Yesterday, Angela said to the German parliament: “Do politicians have the courage to place the risk burden on those who make money? Or is trading in sovereign debt the only business in the world in which there is no need to take risk?” And then she added: “This is about the primacy of politics, this is about the limits of the markets.”
Well, with those words, the markets’ rage knew no limits.
The yield on bonds relating to Ireland, Portugal, Spain, and also poor old Belgium, soared. In effect, Ms Merkel told the markets she thinks they should share some of the burden in rescuing Europe, and take a haircut: make a loss. And so, if markets are going to lose money, or so it was reasoned, investors had better get a better return on their investment. So up went yields.

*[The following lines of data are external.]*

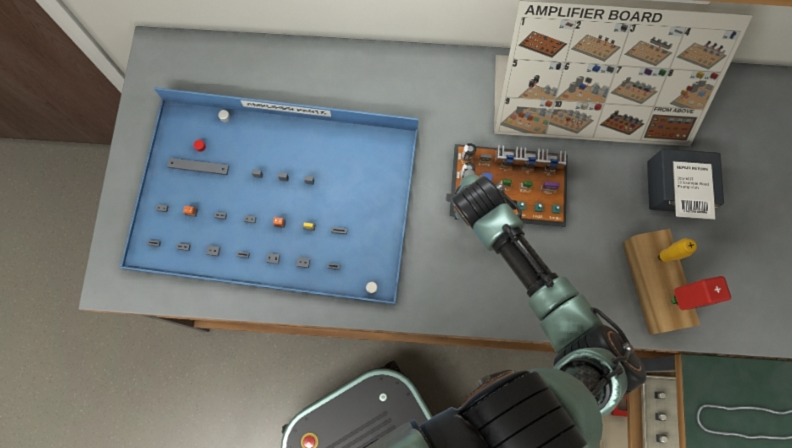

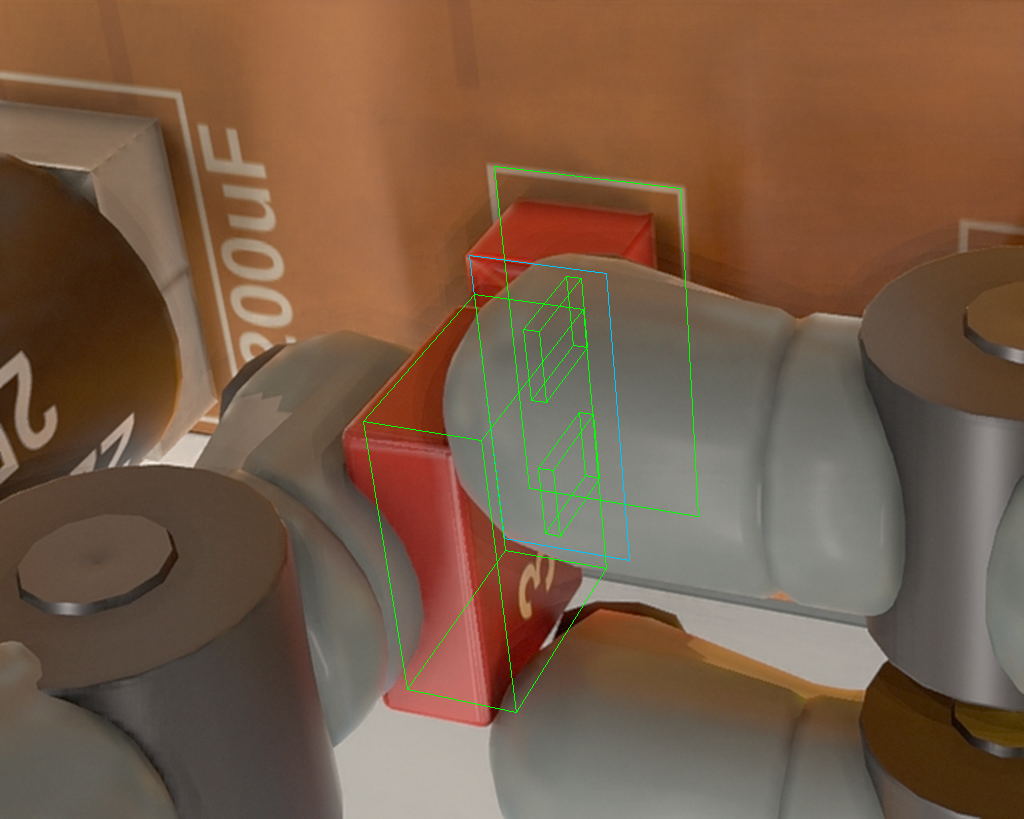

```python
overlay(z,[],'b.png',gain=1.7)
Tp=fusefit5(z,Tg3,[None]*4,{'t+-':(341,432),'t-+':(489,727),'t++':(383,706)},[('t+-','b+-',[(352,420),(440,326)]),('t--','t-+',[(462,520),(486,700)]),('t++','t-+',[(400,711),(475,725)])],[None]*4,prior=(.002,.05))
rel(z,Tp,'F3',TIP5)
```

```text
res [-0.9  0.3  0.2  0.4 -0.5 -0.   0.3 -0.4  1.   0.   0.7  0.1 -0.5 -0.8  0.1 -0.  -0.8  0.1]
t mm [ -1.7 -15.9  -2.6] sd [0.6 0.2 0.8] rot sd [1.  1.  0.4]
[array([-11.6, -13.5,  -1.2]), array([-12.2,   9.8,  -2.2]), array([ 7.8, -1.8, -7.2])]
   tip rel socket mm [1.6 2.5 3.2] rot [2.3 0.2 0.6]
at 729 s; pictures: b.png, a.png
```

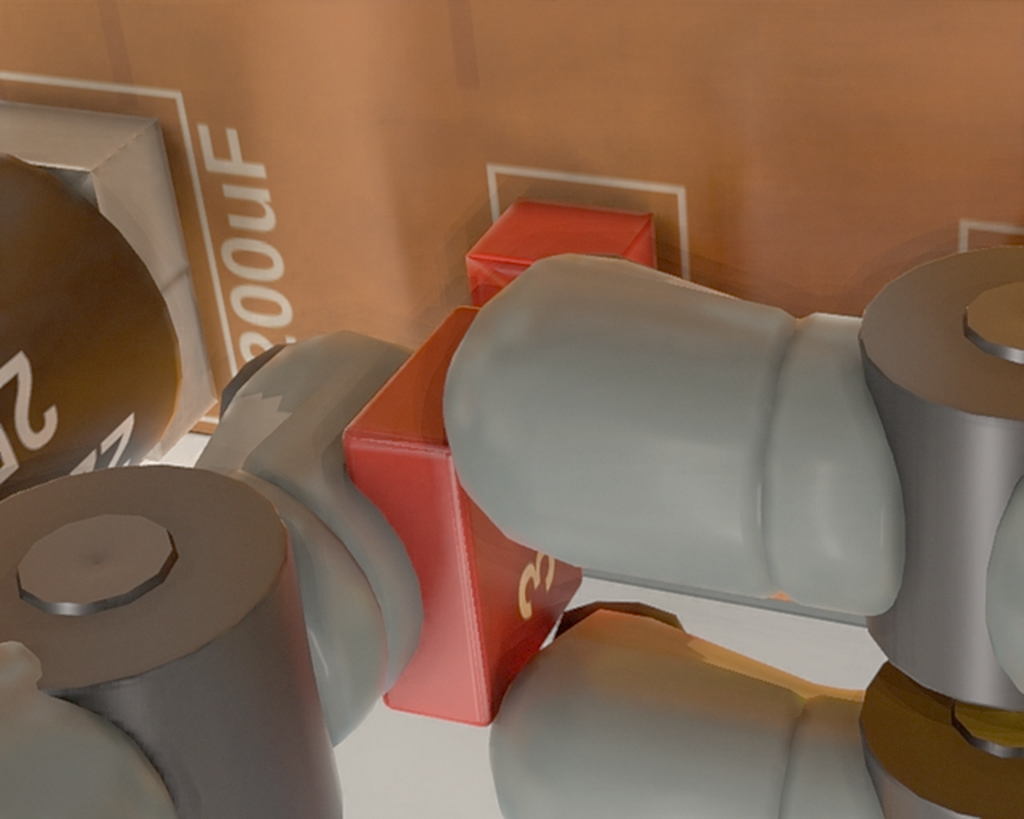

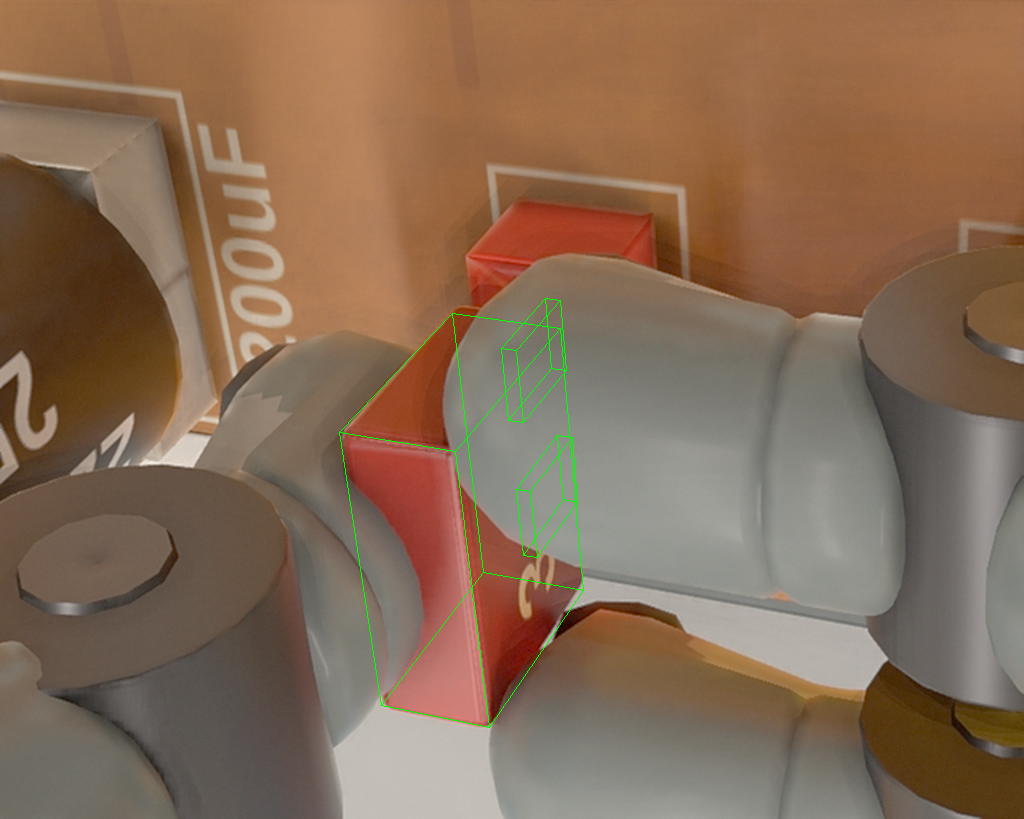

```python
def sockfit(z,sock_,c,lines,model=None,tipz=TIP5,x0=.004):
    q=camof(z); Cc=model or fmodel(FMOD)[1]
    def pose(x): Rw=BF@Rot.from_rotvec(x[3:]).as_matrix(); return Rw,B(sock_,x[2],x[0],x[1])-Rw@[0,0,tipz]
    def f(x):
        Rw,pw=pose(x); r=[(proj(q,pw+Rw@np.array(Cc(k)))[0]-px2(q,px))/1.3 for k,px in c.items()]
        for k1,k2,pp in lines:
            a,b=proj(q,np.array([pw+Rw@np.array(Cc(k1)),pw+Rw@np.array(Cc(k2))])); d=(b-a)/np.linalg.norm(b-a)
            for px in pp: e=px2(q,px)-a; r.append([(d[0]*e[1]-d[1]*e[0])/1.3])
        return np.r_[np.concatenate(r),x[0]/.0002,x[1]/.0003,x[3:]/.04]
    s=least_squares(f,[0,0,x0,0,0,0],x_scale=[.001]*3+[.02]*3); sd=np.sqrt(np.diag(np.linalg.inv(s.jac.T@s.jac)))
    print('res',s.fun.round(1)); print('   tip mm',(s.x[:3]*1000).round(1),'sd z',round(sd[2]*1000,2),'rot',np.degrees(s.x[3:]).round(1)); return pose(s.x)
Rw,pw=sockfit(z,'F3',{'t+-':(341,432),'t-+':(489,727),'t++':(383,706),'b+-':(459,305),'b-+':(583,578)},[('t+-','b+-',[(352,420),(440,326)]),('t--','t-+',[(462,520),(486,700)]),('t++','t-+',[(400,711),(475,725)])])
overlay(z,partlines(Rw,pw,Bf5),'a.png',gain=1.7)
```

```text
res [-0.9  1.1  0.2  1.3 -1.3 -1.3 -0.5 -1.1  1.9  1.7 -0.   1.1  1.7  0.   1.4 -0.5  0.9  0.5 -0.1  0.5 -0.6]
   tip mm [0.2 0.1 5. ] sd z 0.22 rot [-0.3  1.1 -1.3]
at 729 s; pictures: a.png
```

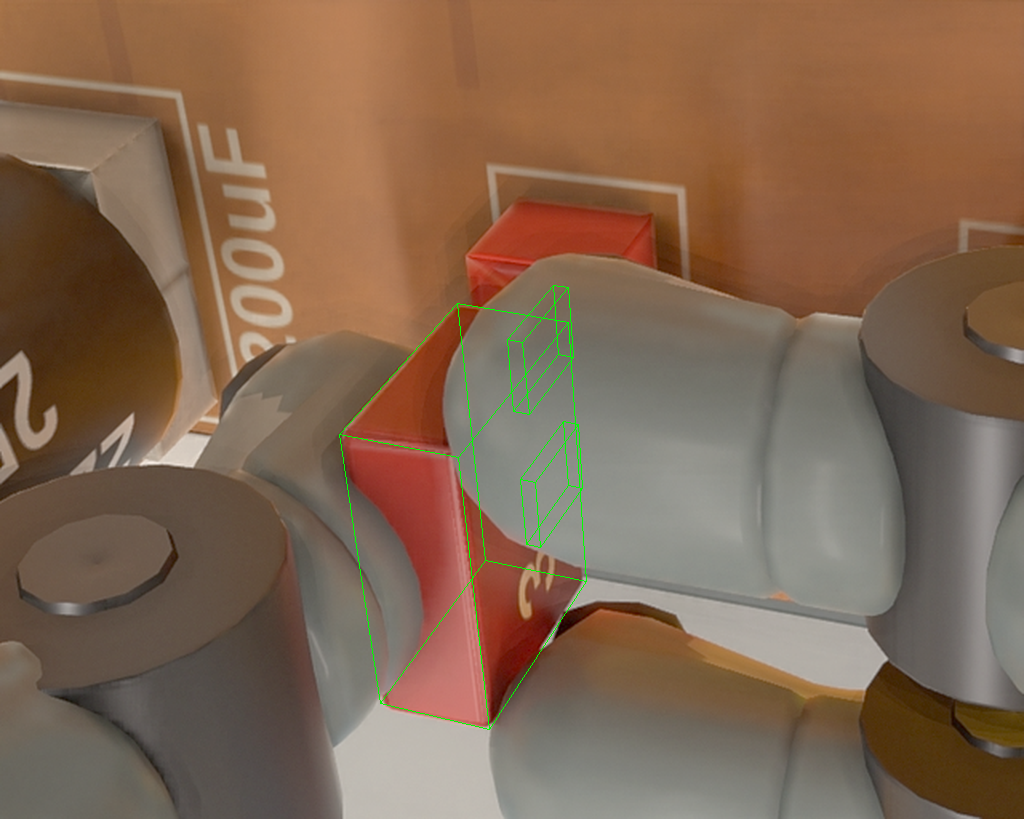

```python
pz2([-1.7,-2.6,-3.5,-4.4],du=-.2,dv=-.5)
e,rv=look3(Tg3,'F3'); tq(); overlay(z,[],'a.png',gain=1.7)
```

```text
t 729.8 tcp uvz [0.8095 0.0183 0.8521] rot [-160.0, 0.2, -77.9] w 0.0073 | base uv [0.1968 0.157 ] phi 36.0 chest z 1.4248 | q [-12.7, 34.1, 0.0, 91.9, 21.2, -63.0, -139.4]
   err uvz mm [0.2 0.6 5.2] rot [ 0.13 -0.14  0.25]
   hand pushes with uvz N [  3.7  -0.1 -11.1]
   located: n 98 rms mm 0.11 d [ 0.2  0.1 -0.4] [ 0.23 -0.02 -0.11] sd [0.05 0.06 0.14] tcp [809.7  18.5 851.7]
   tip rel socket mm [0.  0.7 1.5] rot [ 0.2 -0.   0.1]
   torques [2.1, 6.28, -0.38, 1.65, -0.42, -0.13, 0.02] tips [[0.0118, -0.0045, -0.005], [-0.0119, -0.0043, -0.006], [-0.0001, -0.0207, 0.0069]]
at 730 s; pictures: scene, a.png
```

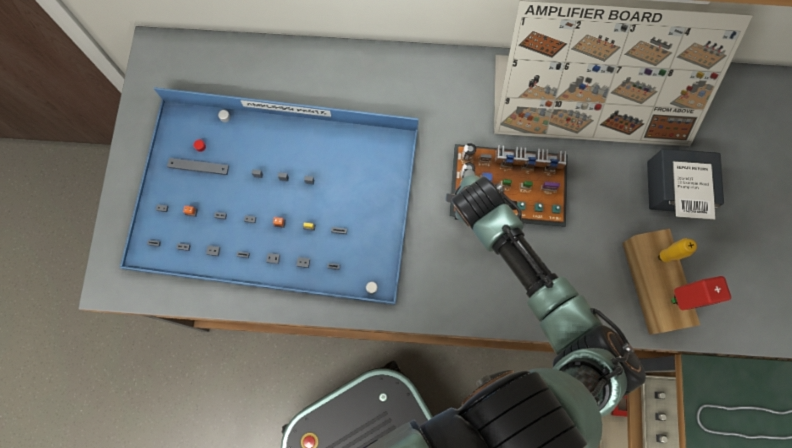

Central bankers were none too chuffed. Take Ewald Nowotny. He is Austria’s answer to Mervyn King, and one of the top men at the European Central Bank. He described Ms Merkel’s comments as “irritating” and “reckless”.
But traders across the world seemed to share those sentiments.
Actually, the German leader is not calling for an imminent haircut. Rather, she is thinking about the years ahead, and is trying to prepare the way.
But markets don’t like rumour, or half-baked ideas. Neither do they like hints that they may be forced to cut their losses.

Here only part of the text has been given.